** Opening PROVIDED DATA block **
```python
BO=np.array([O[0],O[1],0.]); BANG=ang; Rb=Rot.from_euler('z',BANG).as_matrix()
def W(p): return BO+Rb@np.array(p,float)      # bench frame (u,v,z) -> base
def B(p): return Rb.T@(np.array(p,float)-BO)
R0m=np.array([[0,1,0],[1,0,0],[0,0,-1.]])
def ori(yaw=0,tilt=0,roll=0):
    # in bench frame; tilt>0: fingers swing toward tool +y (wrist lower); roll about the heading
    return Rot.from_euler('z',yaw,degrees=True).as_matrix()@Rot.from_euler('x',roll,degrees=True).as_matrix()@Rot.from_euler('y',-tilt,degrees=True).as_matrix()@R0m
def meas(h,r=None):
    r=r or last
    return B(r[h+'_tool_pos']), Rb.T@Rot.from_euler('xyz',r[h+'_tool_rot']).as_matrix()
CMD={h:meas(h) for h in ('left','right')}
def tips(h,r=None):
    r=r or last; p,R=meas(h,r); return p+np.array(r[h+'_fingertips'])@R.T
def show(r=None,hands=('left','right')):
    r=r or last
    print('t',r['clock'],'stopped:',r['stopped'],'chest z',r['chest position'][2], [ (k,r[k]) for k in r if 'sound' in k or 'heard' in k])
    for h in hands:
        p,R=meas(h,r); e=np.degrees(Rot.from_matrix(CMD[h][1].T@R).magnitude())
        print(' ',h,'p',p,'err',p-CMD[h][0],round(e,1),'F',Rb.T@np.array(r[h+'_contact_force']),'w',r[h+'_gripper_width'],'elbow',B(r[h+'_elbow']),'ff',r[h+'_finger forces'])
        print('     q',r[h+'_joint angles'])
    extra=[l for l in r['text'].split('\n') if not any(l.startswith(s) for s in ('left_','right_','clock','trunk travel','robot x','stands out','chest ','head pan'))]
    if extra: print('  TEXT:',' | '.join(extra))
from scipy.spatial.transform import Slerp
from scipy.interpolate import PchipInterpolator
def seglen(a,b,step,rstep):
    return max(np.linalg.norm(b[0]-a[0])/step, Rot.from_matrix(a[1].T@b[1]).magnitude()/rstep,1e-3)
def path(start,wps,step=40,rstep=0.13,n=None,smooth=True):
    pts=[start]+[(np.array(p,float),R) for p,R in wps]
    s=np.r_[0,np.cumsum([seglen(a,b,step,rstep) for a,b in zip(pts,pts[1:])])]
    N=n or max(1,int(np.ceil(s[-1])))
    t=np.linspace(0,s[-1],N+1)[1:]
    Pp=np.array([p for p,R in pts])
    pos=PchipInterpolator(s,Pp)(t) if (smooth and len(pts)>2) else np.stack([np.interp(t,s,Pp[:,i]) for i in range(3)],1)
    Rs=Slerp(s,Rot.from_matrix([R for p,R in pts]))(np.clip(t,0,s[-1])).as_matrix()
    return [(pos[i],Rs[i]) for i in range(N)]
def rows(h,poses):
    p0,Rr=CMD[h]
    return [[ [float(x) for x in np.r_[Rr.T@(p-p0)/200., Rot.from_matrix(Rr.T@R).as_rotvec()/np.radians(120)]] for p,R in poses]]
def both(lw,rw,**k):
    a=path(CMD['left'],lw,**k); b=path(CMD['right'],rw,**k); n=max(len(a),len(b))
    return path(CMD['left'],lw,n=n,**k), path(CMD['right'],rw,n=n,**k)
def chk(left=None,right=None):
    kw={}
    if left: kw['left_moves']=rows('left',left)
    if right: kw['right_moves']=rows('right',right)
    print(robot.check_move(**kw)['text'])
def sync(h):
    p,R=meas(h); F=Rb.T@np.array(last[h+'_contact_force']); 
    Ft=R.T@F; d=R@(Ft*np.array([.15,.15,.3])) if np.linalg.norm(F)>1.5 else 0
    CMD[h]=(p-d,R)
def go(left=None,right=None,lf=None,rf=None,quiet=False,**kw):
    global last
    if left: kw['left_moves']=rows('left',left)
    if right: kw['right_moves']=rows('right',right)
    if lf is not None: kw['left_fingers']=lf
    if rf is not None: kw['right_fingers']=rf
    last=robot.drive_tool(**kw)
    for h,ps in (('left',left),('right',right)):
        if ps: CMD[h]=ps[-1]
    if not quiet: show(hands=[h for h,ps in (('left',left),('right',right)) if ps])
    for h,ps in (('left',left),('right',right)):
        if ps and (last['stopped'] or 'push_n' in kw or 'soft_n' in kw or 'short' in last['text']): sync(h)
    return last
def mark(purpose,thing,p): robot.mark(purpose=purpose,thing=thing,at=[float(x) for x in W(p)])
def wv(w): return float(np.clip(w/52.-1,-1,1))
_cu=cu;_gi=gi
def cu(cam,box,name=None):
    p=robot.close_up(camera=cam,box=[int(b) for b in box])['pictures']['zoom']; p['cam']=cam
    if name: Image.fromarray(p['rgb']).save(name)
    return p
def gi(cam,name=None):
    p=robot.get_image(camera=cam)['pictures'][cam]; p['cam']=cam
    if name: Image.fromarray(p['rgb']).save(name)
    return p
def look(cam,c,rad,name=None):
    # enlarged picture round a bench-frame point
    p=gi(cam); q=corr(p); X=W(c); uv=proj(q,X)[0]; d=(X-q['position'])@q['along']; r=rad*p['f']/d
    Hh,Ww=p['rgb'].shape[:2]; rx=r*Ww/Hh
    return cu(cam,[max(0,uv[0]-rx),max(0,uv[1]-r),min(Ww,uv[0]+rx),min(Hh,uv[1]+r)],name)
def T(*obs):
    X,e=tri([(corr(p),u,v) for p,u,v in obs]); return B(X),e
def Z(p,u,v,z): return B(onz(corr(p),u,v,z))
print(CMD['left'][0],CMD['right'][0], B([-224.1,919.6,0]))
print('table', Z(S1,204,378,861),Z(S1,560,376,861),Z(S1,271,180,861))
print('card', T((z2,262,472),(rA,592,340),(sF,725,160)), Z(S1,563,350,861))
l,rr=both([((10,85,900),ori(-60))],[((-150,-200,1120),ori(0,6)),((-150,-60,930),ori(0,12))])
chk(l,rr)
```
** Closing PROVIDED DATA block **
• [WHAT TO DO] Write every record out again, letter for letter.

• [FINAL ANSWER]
```python
BO=np.array([O[0],O[1],0.]); BANG=ang; Rb=Rot.from_euler('z',BANG).as_matrix()
def W(p): return BO+Rb@np.array(p,float)      # bench frame (u,v,z) -> base
def B(p): return Rb.T@(np.array(p,float)-BO)
R0m=np.array([[0,1,0],[1,0,0],[0,0,-1.]])
def ori(yaw=0,tilt=0,roll=0):
    # in bench frame; tilt>0: fingers swing toward tool +y (wrist lower); roll about the heading
    return Rot.from_euler('z',yaw,degrees=True).as_matrix()@Rot.from_euler('x',roll,degrees=True).as_matrix()@Rot.from_euler('y',-tilt,degrees=True).as_matrix()@R0m
def meas(h,r=None):
    r=r or last
    return B(r[h+'_tool_pos']), Rb.T@Rot.from_euler('xyz',r[h+'_tool_rot']).as_matrix()
CMD={h:meas(h) for h in ('left','right')}
def tips(h,r=None):
    r=r or last; p,R=meas(h,r); return p+np.array(r[h+'_fingertips'])@R.T
def show(r=None,hands=('left','right')):
    r=r or last
    print('t',r['clock'],'stopped:',r['stopped'],'chest z',r['chest position'][2], [ (k,r[k]) for k in r if 'sound' in k or 'heard' in k])
    for h in hands:
        p,R=meas(h,r); e=np.degrees(Rot.from_matrix(CMD[h][1].T@R).magnitude())
        print(' ',h,'p',p,'err',p-CMD[h][0],round(e,1),'F',Rb.T@np.array(r[h+'_contact_force']),'w',r[h+'_gripper_width'],'elbow',B(r[h+'_elbow']),'ff',r[h+'_finger forces'])
        print('     q',r[h+'_joint angles'])
    extra=[l for l in r['text'].split('\n') if not any(l.startswith(s) for s in ('left_','right_','clock','trunk travel','robot x','stands out','chest ','head pan'))]
    if extra: print('  TEXT:',' | '.join(extra))
from scipy.spatial.transform import Slerp
from scipy.interpolate import PchipInterpolator
def seglen(a,b,step,rstep):
    return max(np.linalg.norm(b[0]-a[0])/step, Rot.from_matrix(a[1].T@b[1]).magnitude()/rstep,1e-3)
def path(start,wps,step=40,rstep=0.13,n=None,smooth=True):
    pts=[start]+[(np.array(p,float),R) for p,R in wps]
    s=np.r_[0,np.cumsum([seglen(a,b,step,rstep) for a,b in zip(pts,pts[1:])])]
    N=n or max(1,int(np.ceil(s[-1])))
    t=np.linspace(0,s[-1],N+1)[1:]
    Pp=np.array([p for p,R in pts])
    pos=PchipInterpolator(s,Pp)(t) if (smooth and len(pts)>2) else np.stack([np.interp(t,s,Pp[:,i]) for i in range(3)],1)
    Rs=Slerp(s,Rot.from_matrix([R for p,R in pts]))(np.clip(t,0,s[-1])).as_matrix()
    return [(pos[i],Rs[i]) for i in range(N)]
def rows(h,poses):
    p0,Rr=CMD[h]
    return [[ [float(x) for x in np.r_[Rr.T@(p-p0)/200., Rot.from_matrix(Rr.T@R).as_rotvec()/np.radians(120)]] for p,R in poses]]
def both(lw,rw,**k):
    a=path(CMD['left'],lw,**k); b=path(CMD['right'],rw,**k); n=max(len(a),len(b))
    return path(CMD['left'],lw,n=n,**k), path(CMD['right'],rw,n=n,**k)
def chk(left=None,right=None):
    kw={}
    if left: kw['left_moves']=rows('left',left)
    if right: kw['right_moves']=rows('right',right)
    print(robot.check_move(**kw)['text'])
def sync(h):
    p,R=meas(h); F=Rb.T@np.array(last[h+'_contact_force']); 
    Ft=R.T@F; d=R@(Ft*np.array([.15,.15,.3])) if np.linalg.norm(F)>1.5 else 0
    CMD[h]=(p-d,R)
def go(left=None,right=None,lf=None,rf=None,quiet=False,**kw):
    global last
    if left: kw['left_moves']=rows('left',left)
    if right: kw['right_moves']=rows('right',right)
    if lf is not None: kw['left_fingers']=lf
    if rf is not None: kw['right_fingers']=rf
    last=robot.drive_tool(**kw)
    for h,ps in (('left',left),('right',right)):
        if ps: CMD[h]=ps[-1]
    if not quiet: show(hands=[h for h,ps in (('left',left),('right',right)) if ps])
    for h,ps in (('left',left),('right',right)):
        if ps and (last['stopped'] or 'push_n' in kw or 'soft_n' in kw or 'short' in last['text']): sync(h)
    return last
def mark(purpose,thing,p): robot.mark(purpose=purpose,thing=thing,at=[float(x) for x in W(p)])
def wv(w): return float(np.clip(w/52.-1,-1,1))
_cu=cu;_gi=gi
def cu(cam,box,name=None):
    p=robot.close_up(camera=cam,box=[int(b) for b in box])['pictures']['zoom']; p['cam']=cam
    if name: Image.fromarray(p['rgb']).save(name)
    return p
def gi(cam,name=None):
    p=robot.get_image(camera=cam)['pictures'][cam]; p['cam']=cam
    if name: Image.fromarray(p['rgb']).save(name)
    return p
def look(cam,c,rad,name=None):
    # enlarged picture round a bench-frame point
    p=gi(cam); q=corr(p); X=W(c); uv=proj(q,X)[0]; d=(X-q['position'])@q['along']; r=rad*p['f']/d
    Hh,Ww=p['rgb'].shape[:2]; rx=r*Ww/Hh
    return cu(cam,[max(0,uv[0]-rx),max(0,uv[1]-r),min(Ww,uv[0]+rx),min(Hh,uv[1]+r)],name)
def T(*obs):
    X,e=tri([(corr(p),u,v) for p,u,v in obs]); return B(X),e
def Z(p,u,v,z): return B(onz(corr(p),u,v,z))
print(CMD['left'][0],CMD['right'][0], B([-224.1,919.6,0]))
print('table', Z(S1,204,378,861),Z(S1,560,376,861),Z(S1,271,180,861))
print('card', T((z2,262,472),(rA,592,340),(sF,725,160)), Z(S1,563,350,861))
l,rr=both([((10,85,900),ori(-60))],[((-150,-200,1120),ori(0,6)),((-150,-60,930),ori(0,12))])
chk(l,rr)
```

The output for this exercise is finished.